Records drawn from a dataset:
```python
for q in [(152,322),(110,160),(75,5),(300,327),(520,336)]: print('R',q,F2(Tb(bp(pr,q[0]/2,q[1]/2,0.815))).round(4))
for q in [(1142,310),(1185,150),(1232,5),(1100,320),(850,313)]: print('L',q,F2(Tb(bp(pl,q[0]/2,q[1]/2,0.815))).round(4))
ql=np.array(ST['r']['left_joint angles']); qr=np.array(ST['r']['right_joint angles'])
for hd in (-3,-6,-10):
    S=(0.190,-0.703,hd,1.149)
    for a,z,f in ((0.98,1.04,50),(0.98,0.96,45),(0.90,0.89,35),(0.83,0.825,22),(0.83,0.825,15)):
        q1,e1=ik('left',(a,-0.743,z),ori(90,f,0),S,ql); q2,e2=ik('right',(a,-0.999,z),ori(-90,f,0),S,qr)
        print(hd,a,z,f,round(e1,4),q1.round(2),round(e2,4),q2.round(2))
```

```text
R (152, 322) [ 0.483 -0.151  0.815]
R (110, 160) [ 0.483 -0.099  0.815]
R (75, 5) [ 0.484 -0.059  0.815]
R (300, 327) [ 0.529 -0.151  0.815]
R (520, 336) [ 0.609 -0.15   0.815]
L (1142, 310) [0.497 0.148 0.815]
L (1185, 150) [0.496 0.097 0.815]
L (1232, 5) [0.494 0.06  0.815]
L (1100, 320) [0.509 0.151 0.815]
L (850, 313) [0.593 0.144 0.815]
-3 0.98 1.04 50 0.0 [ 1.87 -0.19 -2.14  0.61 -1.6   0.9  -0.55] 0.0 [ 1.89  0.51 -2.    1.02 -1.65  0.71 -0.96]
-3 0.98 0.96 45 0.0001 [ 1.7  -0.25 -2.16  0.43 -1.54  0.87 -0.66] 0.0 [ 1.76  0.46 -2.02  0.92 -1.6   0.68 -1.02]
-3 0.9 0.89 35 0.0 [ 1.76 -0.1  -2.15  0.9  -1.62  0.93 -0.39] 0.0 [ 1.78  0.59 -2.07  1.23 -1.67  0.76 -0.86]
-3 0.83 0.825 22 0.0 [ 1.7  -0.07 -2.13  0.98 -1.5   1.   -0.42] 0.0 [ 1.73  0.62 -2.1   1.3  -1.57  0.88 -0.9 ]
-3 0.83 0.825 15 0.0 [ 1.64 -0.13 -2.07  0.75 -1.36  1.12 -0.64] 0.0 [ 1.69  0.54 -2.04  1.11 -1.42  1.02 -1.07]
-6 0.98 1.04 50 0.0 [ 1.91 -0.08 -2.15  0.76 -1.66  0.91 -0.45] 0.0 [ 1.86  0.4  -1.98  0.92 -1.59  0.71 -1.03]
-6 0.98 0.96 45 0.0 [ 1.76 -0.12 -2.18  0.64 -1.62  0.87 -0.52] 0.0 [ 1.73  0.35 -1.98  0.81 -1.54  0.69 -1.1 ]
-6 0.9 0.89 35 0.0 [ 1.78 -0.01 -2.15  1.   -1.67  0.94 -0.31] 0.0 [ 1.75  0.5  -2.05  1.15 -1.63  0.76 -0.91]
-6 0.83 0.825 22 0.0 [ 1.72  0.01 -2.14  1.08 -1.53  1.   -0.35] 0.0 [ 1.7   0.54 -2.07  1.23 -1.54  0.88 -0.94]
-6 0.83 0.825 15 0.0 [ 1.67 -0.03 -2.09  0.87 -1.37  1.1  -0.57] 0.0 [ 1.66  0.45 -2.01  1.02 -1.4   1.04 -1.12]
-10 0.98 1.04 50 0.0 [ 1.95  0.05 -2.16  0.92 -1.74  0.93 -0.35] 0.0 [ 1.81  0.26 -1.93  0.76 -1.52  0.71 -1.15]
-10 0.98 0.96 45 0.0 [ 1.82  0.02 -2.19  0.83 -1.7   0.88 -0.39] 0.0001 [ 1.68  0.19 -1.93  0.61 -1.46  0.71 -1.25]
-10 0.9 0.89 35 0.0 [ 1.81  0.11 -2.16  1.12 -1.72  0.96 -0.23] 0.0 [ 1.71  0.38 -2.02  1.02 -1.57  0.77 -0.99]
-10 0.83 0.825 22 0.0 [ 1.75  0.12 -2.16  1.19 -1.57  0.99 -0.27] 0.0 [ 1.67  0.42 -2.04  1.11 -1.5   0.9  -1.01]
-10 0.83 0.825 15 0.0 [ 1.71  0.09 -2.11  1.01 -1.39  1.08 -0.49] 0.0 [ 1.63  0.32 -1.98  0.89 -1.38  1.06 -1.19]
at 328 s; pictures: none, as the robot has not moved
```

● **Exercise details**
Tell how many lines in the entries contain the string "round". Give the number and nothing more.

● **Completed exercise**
3